“I’m glad I’ll get to do something that people need now more than ever with my daughter,” Dr. Cynthia Kudji said.
When new physicians Cynthia Kudji and her daughter Jasmine Kudji checked their emails March 20, Match Day, they didn’t expect to set two records. That morning, the duo had both been placed at Louisiana State University Health to complete their residency training — one of the first times a mother and daughter matched with the same hospital after graduating from medical school at the same time.
“We were so excited,” Jasmine, 26, said. “Our life has never been planned, and you never know what’s going to happen. It was one of the best moments of my life.”
A native of Ghana, Cynthia immigrated to the United States with her family when she was two years old. It was during a family trip back to Ghana where Cynthia, 17 at the time, was inspired to become a doctor. There, she saw how egregious health conditions were when a woman she didn’t know asked her to treat her ill child.
“It jolted me because her only form of health care was a complete stranger,” said Cynthia, 49. “I thought, ‘You know what?

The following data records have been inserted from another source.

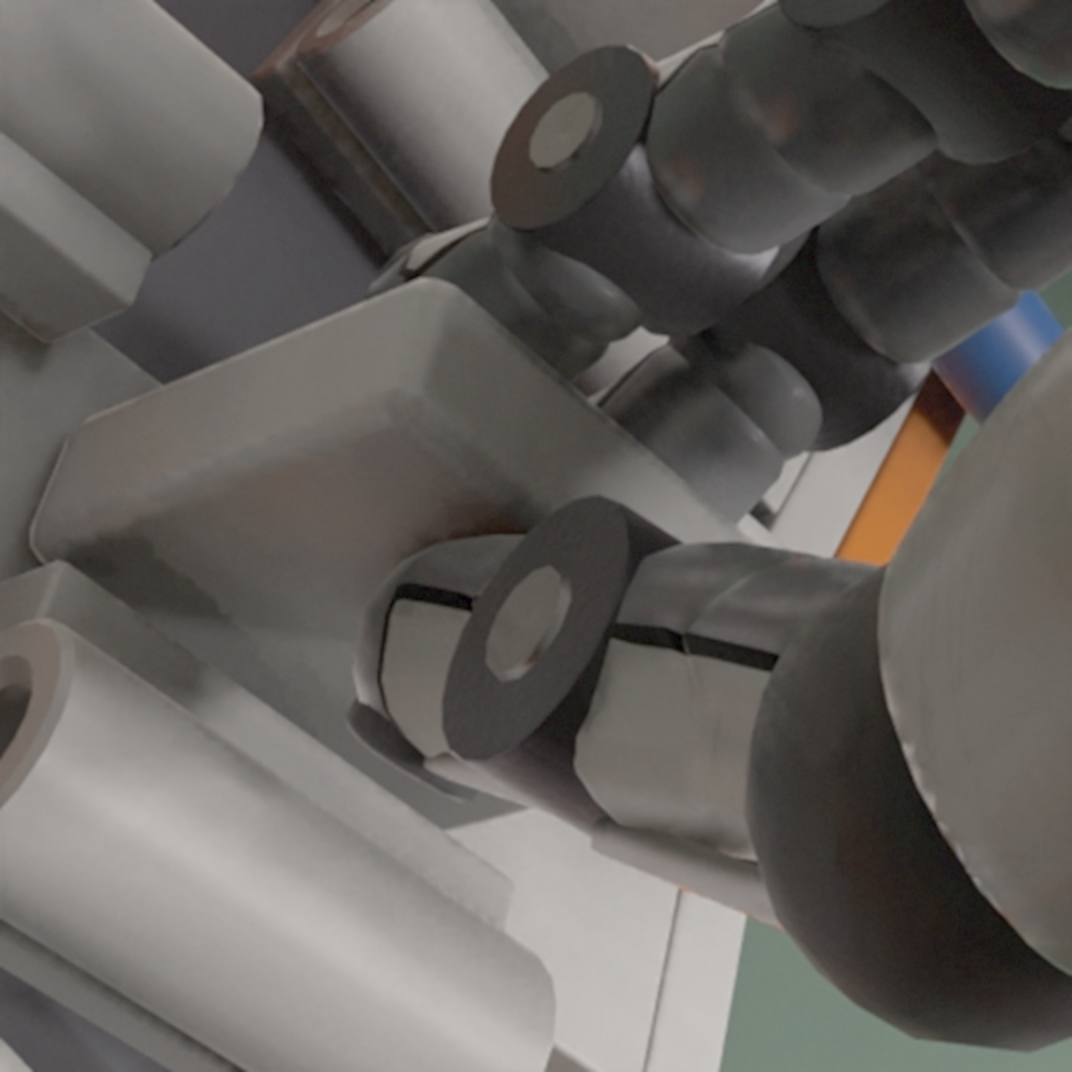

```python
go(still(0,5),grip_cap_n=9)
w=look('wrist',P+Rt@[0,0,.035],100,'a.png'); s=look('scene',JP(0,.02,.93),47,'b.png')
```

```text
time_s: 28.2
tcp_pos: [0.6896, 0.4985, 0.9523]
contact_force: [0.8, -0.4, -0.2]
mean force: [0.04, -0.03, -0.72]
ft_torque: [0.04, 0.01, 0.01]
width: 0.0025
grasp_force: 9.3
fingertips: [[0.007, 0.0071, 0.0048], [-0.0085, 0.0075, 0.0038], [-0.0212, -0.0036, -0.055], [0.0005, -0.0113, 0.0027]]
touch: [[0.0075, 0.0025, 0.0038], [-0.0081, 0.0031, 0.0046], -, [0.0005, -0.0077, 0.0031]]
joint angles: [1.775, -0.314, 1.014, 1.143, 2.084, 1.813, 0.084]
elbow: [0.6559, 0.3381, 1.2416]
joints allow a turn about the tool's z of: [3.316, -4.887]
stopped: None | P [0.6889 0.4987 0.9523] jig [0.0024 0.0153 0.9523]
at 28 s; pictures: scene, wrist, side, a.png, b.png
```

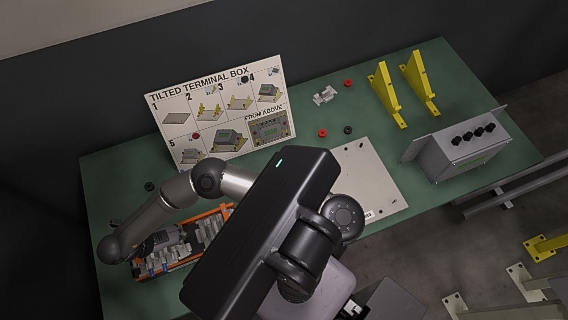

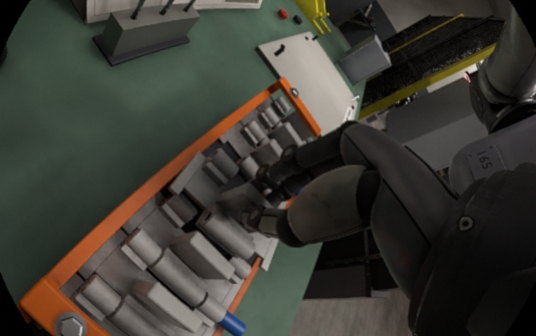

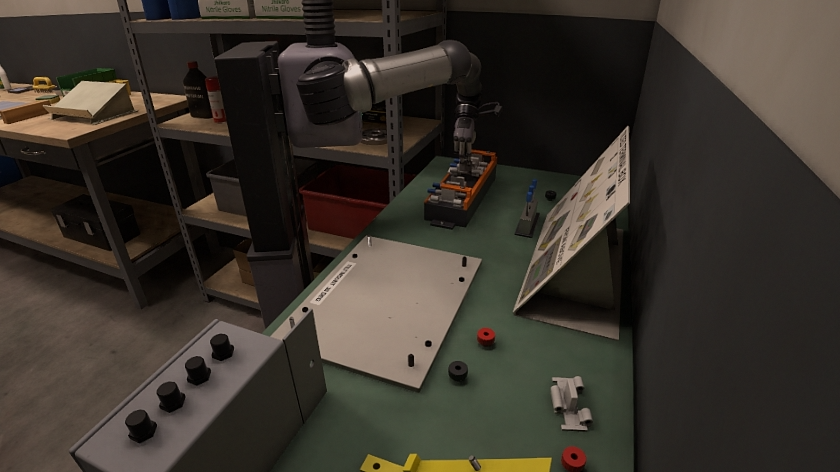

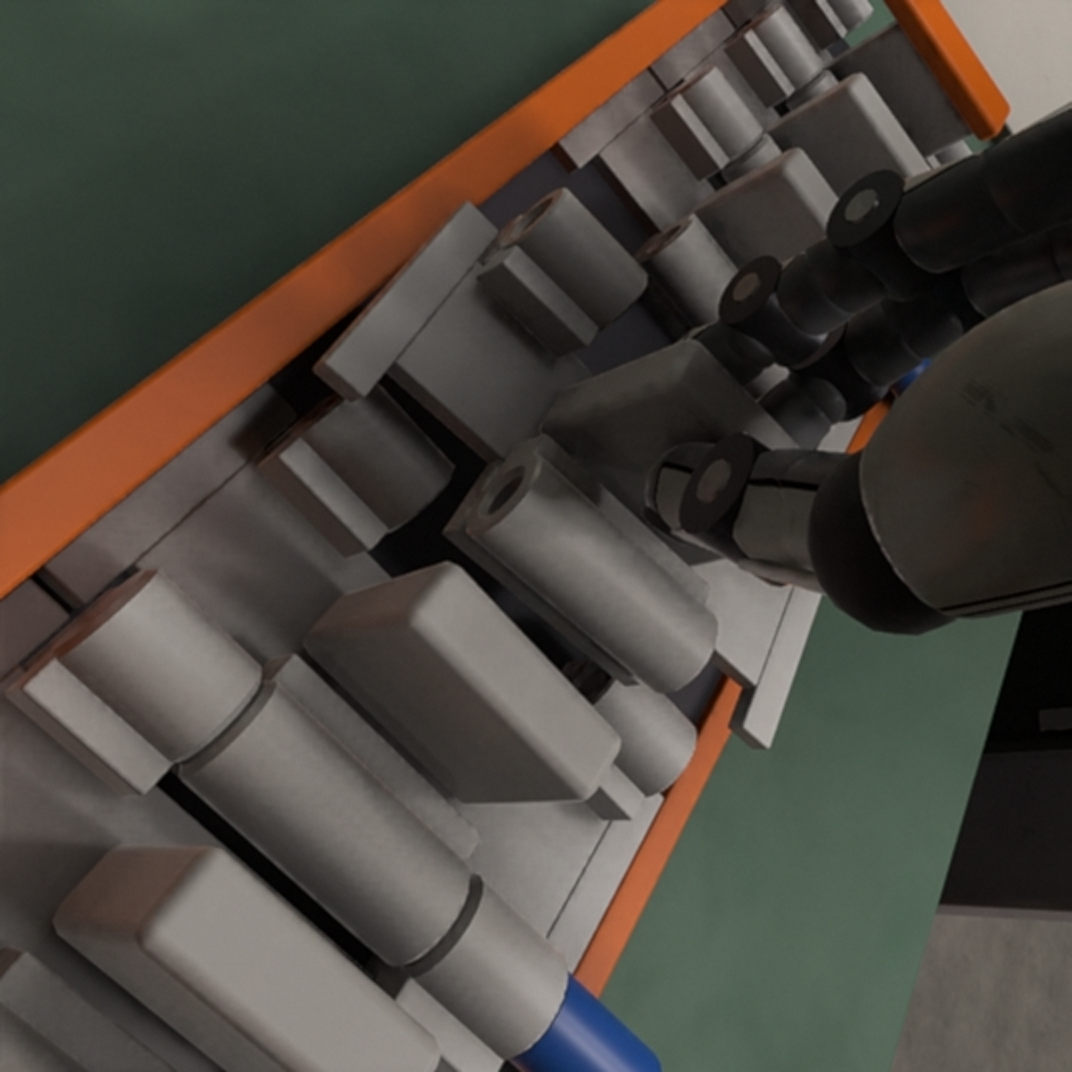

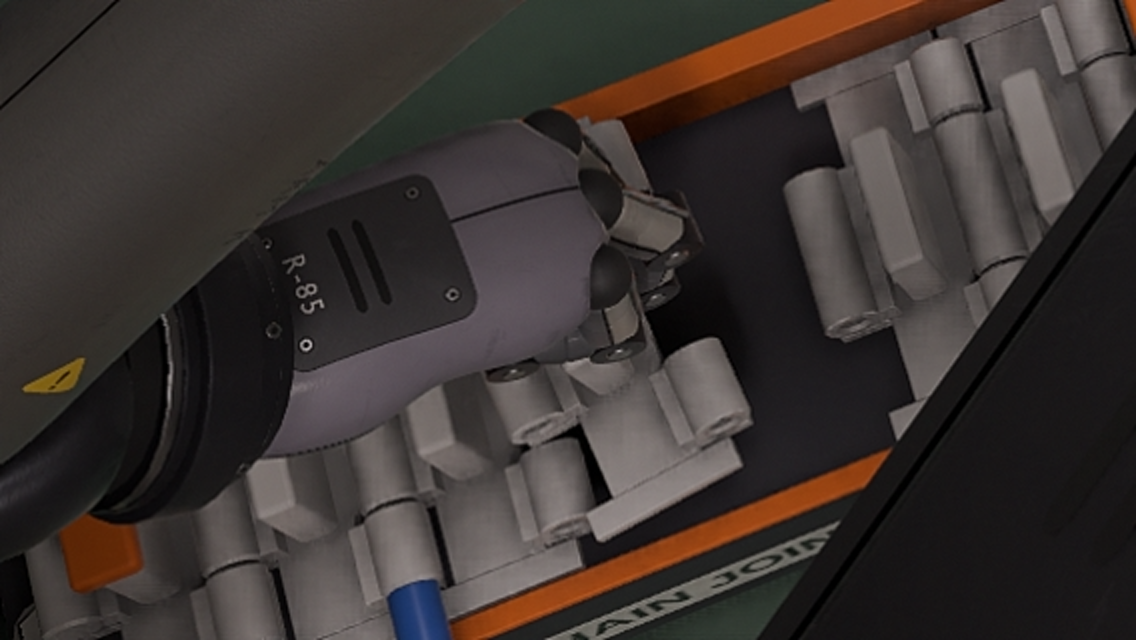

What can I possibly do to change that, leave an impact, and make a difference?’”
Her dreams were put on the backburner when she became pregnant with Jasmine as a senior at Tulane University, where she received a B.S. in biology as an undergraduate. Instead, Cynthia attended William Carey University for nursing school and completed her master’s of science in nursing at Loyola University in 2006. She worked as a nurse for nearly a decade before eventually deciding that she still wanted to become a physician.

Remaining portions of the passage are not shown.